Da qualche tempo Google avrebbe reintrodotto la possibilità di pubblicizzare birra sul proprio canale AdWords. La scoperta è di Taylor Pratt, secondo cui sarebbe leggermente cambiata la policy del gruppo estendendo così all’industria della birra (notoriamente in mano a pochi grandi nomi noti oltre ad una costellazione di piccoli produttori sicuramente poco interessati alle inserzioni) la possibilità di promuovere i propri prodotti.
Secondo Pratt il veto sarebbe caduto anche relativamente a vino e Champagne, ma una precisazione proveniente direttamente da Google nega che le due categorie fossero mai state vietate.

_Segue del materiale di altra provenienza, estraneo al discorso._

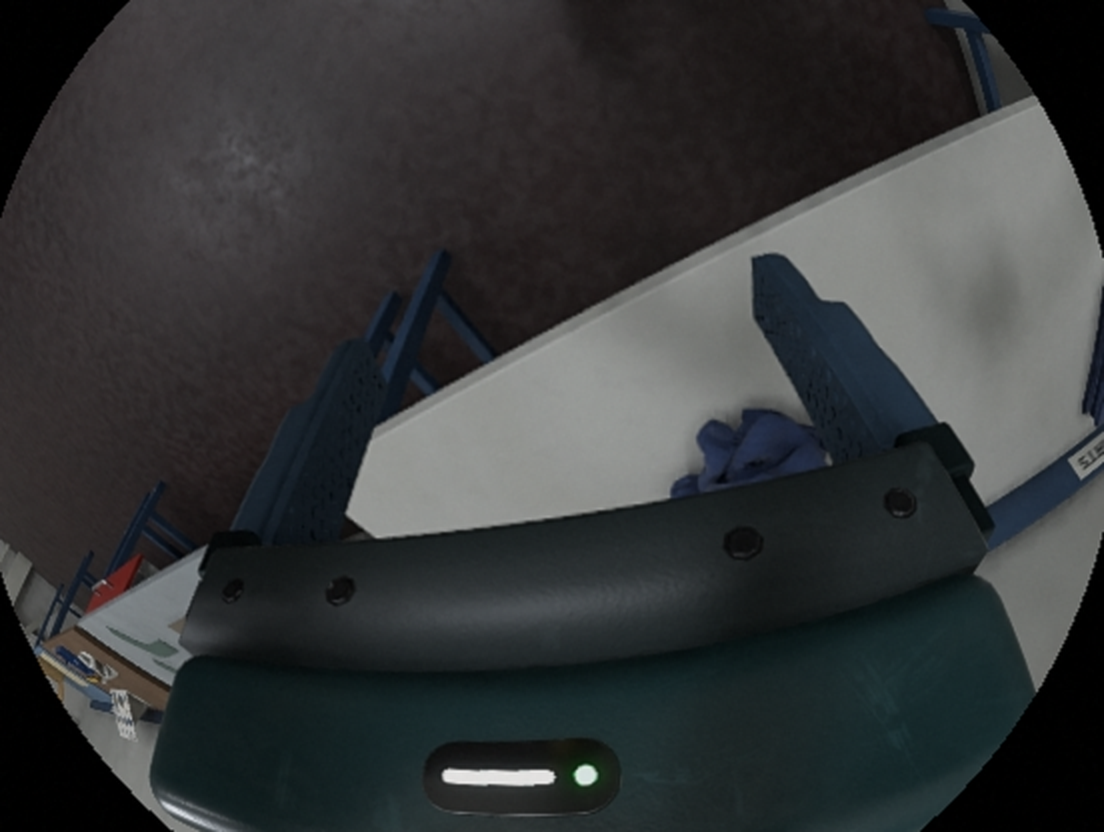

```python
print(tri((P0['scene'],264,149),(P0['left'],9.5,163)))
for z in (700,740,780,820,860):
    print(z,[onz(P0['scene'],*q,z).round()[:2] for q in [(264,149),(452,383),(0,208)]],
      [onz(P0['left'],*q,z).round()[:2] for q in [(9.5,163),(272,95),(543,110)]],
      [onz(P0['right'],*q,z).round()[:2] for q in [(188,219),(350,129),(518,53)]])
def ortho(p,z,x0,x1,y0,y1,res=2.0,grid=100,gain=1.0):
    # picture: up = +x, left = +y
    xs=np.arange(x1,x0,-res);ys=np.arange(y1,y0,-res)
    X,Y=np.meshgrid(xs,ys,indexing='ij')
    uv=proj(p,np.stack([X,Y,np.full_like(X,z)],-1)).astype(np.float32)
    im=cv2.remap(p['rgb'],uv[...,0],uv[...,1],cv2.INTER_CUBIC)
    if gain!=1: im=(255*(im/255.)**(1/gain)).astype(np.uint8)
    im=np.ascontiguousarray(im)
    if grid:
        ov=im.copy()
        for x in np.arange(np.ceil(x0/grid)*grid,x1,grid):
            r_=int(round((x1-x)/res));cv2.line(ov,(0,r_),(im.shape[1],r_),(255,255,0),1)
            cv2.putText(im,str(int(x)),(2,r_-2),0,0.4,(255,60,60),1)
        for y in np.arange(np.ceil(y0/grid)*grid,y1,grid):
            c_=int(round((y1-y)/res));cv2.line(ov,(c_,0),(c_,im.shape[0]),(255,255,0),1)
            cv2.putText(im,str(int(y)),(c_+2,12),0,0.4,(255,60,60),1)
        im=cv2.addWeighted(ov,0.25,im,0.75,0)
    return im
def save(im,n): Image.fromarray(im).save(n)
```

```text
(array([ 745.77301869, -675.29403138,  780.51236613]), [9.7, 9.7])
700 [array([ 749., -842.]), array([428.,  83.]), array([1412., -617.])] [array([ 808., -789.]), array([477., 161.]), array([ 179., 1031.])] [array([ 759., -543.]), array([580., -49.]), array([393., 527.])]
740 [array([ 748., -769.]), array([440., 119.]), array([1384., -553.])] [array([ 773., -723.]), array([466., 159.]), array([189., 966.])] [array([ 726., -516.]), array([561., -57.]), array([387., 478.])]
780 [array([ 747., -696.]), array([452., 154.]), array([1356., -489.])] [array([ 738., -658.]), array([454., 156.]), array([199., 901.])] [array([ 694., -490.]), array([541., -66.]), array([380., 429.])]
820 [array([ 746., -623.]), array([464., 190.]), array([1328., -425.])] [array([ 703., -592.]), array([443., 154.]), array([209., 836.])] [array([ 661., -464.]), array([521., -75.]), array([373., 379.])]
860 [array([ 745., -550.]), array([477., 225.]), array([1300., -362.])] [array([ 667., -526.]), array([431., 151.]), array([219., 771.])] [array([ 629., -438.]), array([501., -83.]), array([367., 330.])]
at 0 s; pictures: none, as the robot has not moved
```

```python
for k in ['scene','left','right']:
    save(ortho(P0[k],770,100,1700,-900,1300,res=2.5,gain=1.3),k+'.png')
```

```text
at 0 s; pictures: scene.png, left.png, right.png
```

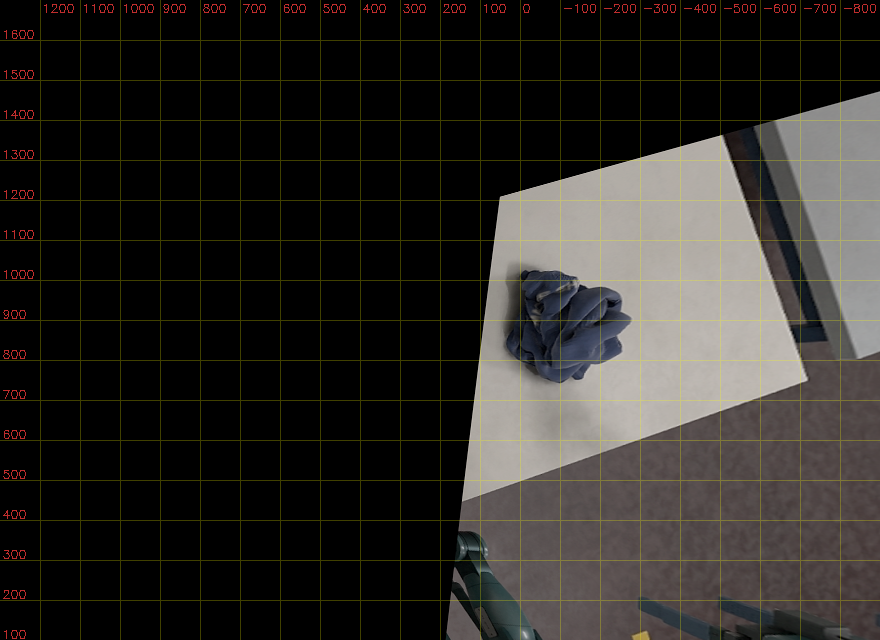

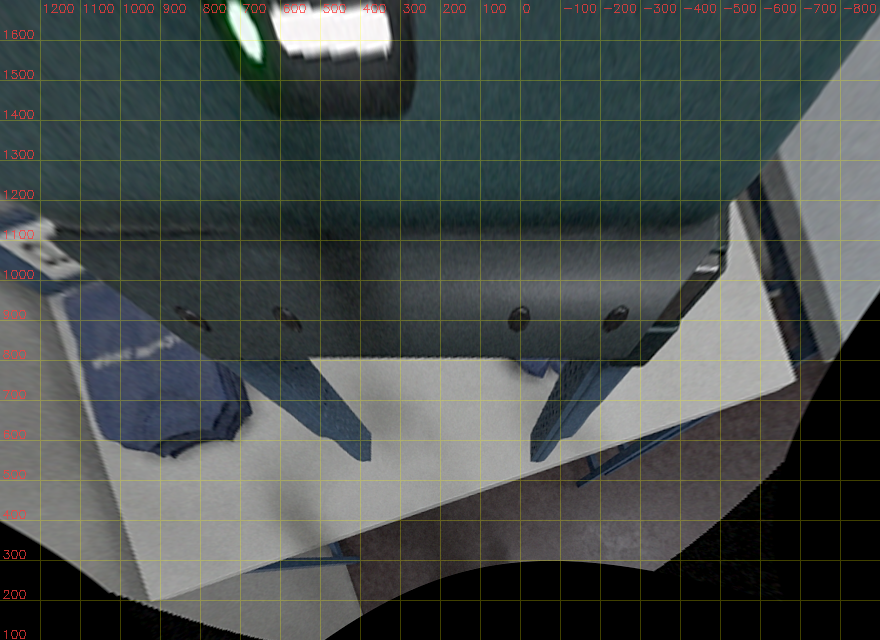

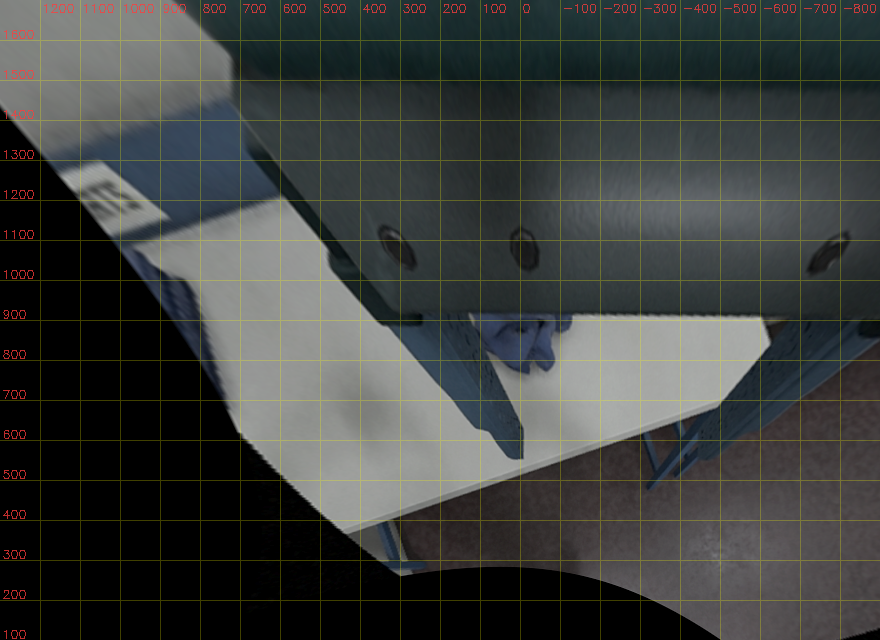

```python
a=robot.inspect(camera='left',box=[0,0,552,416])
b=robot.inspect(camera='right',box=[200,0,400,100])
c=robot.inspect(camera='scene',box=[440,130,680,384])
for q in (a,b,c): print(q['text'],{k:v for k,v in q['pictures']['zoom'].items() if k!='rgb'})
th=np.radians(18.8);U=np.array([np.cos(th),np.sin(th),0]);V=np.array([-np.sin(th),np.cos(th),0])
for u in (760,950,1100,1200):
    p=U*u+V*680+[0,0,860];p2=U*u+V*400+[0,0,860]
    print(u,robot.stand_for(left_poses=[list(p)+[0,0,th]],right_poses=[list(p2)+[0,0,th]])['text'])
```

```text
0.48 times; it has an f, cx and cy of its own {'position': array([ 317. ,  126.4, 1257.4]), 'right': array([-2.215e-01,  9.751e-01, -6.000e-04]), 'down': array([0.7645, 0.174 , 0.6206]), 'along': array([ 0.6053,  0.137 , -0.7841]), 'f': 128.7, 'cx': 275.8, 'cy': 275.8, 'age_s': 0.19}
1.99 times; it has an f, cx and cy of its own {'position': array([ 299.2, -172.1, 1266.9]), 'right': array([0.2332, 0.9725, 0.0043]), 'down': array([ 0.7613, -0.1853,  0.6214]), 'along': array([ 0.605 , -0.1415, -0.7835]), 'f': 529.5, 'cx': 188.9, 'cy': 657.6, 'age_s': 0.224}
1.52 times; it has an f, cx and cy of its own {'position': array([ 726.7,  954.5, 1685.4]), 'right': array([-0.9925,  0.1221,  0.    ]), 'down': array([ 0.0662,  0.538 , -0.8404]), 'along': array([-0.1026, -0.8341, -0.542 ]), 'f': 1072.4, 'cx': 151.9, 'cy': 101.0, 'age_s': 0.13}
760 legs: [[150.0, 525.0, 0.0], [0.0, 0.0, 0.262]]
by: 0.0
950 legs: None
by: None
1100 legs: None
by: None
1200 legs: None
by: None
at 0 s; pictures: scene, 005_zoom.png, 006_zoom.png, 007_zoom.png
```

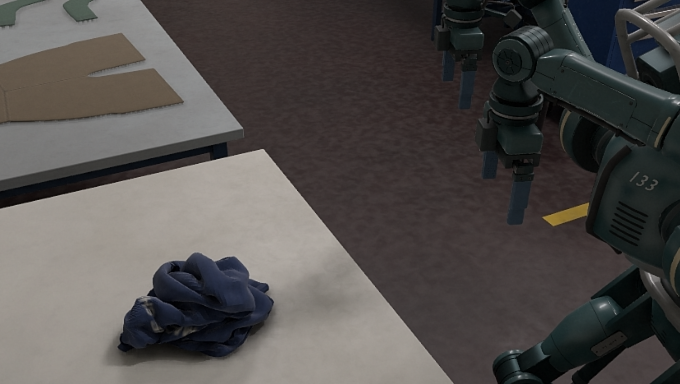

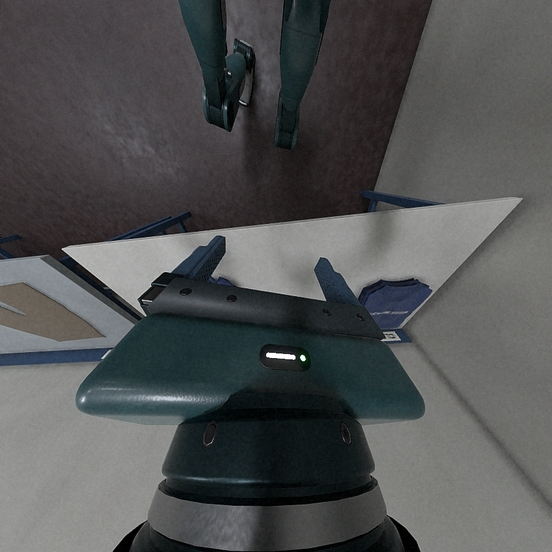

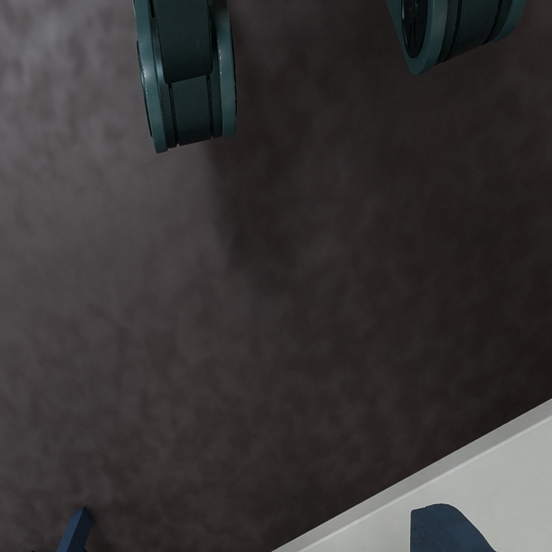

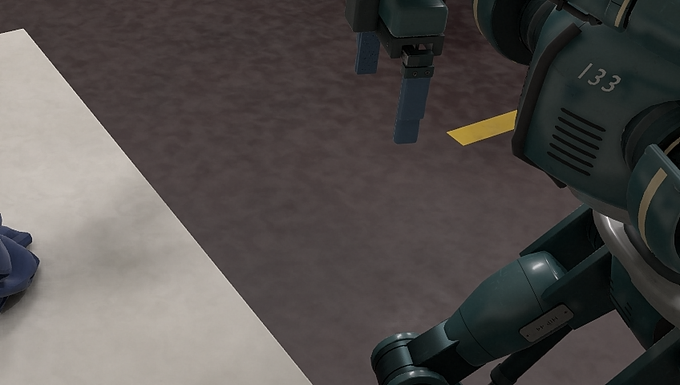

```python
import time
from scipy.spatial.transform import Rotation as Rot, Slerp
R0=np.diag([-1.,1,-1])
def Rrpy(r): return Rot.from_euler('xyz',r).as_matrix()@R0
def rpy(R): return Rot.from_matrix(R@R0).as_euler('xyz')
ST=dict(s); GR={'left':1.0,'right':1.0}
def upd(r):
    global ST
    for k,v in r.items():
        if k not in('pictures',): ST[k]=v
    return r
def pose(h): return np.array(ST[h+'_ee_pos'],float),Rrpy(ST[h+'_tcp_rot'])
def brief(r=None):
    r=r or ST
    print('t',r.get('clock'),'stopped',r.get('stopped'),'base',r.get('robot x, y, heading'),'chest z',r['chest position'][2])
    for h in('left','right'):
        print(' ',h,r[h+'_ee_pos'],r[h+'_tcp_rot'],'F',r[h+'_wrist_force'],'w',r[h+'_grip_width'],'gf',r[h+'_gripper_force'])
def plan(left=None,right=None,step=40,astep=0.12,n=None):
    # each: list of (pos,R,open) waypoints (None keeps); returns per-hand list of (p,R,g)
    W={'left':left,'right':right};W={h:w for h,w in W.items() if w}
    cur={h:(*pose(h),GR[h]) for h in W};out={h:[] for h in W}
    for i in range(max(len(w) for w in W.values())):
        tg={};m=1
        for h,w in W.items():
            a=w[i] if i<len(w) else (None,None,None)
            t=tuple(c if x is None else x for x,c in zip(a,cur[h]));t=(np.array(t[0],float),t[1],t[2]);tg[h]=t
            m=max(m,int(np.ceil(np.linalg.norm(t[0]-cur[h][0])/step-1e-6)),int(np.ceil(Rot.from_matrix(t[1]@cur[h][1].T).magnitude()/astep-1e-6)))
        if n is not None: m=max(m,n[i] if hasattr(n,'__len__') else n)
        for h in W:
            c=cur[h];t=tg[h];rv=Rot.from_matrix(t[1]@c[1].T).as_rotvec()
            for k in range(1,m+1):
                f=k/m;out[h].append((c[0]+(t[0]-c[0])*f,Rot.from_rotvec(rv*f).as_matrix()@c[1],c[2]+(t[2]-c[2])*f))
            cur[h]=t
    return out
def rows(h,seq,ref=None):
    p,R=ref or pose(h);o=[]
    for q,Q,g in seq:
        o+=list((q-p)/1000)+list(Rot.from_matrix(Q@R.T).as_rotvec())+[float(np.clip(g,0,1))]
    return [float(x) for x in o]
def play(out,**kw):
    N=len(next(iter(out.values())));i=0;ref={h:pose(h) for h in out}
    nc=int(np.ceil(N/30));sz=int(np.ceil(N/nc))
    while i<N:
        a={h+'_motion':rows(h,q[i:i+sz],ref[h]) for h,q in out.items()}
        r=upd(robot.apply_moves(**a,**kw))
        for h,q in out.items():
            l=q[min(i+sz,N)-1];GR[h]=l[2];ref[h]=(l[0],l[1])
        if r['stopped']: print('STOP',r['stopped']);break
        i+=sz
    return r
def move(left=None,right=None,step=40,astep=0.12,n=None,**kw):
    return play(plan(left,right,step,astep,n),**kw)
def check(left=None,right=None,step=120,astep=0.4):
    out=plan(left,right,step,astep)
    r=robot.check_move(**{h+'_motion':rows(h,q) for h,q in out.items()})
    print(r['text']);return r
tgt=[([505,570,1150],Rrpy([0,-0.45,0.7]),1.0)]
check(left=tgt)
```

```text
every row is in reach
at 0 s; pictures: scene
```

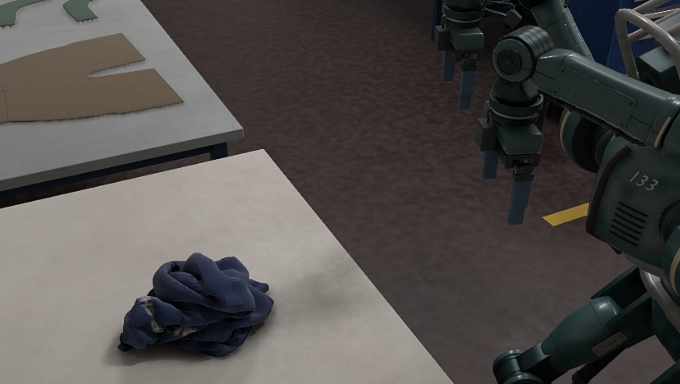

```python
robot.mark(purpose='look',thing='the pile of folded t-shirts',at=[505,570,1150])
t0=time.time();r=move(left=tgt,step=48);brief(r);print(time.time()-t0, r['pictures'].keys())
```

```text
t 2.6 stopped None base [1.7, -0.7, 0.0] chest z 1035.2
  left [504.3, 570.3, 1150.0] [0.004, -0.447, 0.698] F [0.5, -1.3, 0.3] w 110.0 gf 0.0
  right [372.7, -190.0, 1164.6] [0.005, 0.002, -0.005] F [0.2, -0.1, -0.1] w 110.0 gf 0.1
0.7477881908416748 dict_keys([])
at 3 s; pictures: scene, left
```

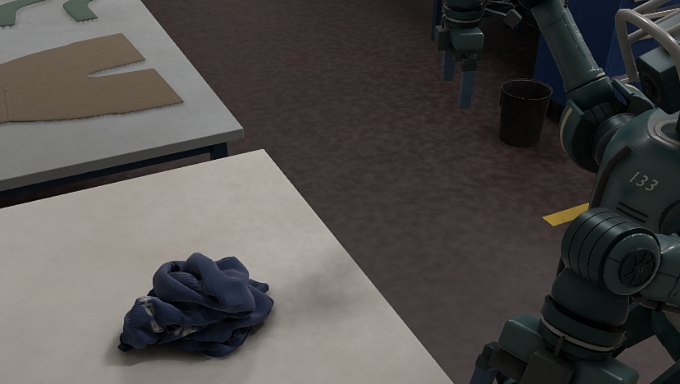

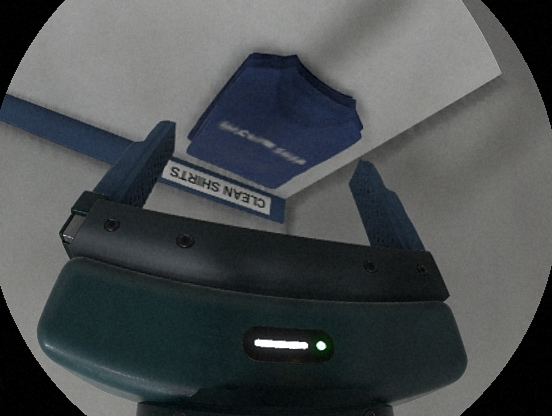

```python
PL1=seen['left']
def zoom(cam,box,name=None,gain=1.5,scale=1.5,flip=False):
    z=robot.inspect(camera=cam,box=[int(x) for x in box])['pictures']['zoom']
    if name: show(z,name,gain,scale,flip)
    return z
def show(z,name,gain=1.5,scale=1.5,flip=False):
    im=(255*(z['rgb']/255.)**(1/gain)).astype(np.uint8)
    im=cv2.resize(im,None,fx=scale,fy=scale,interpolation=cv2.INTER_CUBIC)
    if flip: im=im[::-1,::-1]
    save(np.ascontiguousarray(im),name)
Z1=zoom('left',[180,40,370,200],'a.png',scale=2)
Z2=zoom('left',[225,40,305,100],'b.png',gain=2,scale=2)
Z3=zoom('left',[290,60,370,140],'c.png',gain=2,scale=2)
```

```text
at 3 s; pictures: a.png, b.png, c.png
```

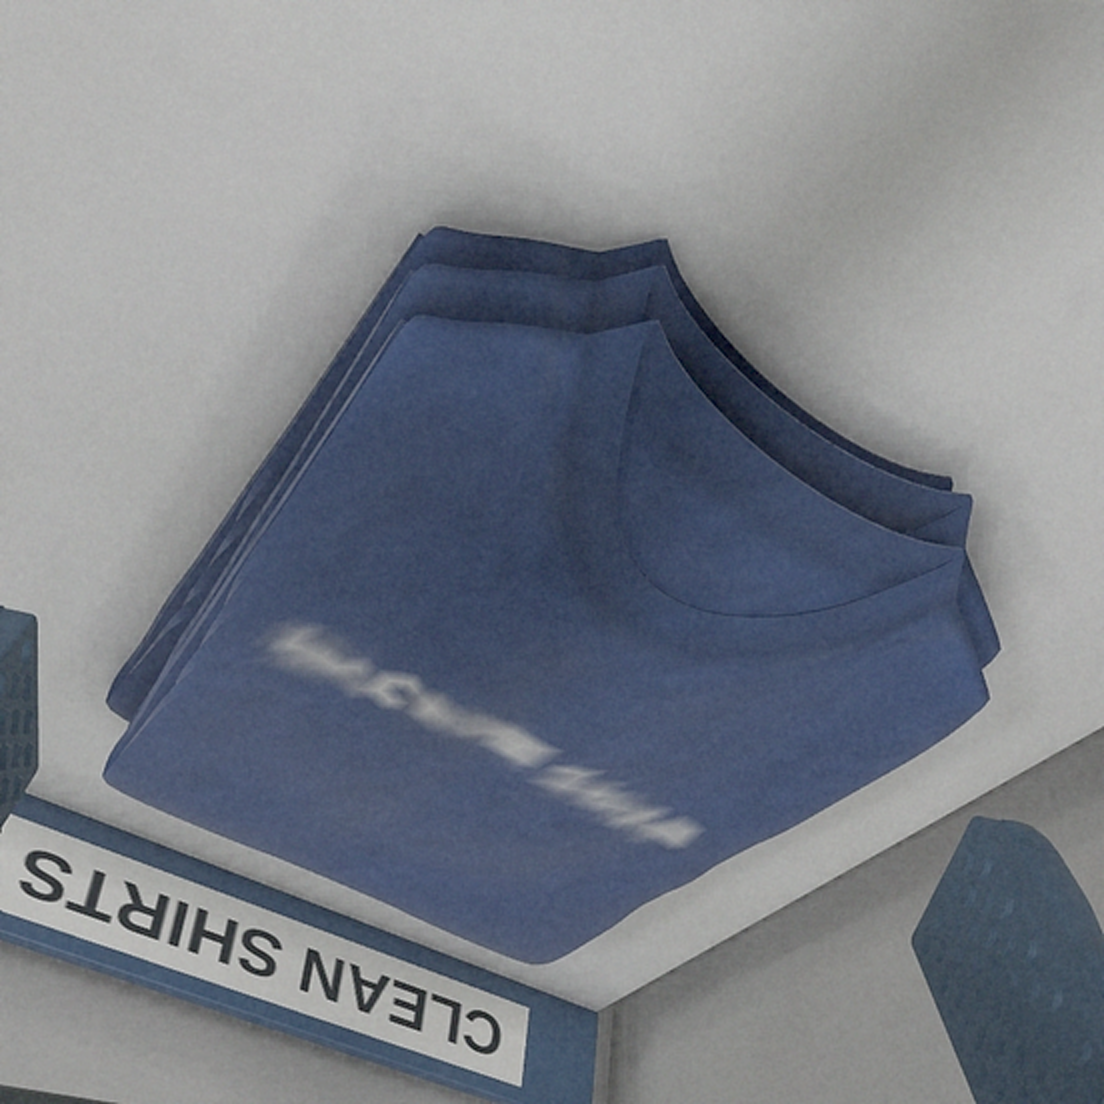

Spiegazioni? Nessuna. Il vino c’è, i superalcolici no, evidentemente la birra è stata assimilata al primo piuttosto che non ai secondi all’interno delle inserzioni “non-Family Safe“. Il filo rosso che divide il “bene” dal “male” è in questi casi oltremodo labile ed è ovviamente una questione culturale impossibile da sancire in un regolamento. Google, però, ha la necessità di compiere scelte precise, anche a rischio di doversi scontrare con quanti vedono in un maggior permissivismo la semplice volontà di rastrellare maggiori capitali. Sarebbe dimostrato, infatti, che in tempi di magra l’alcool verrebbe consumato in quantità molto maggiori. Dietro una leggera variazione della policy di AdWords, insomma, potrebbero teoricamente nascondersi operazioni di maquillage utili a favorire l’entrata sul mercato di nuovi inserzionisti.
Valutazioni etiche a parte, il dato di fatto è questo: la spillatrice di Google è pronta. Preparare il boccale. Chi vuole una doppio malto?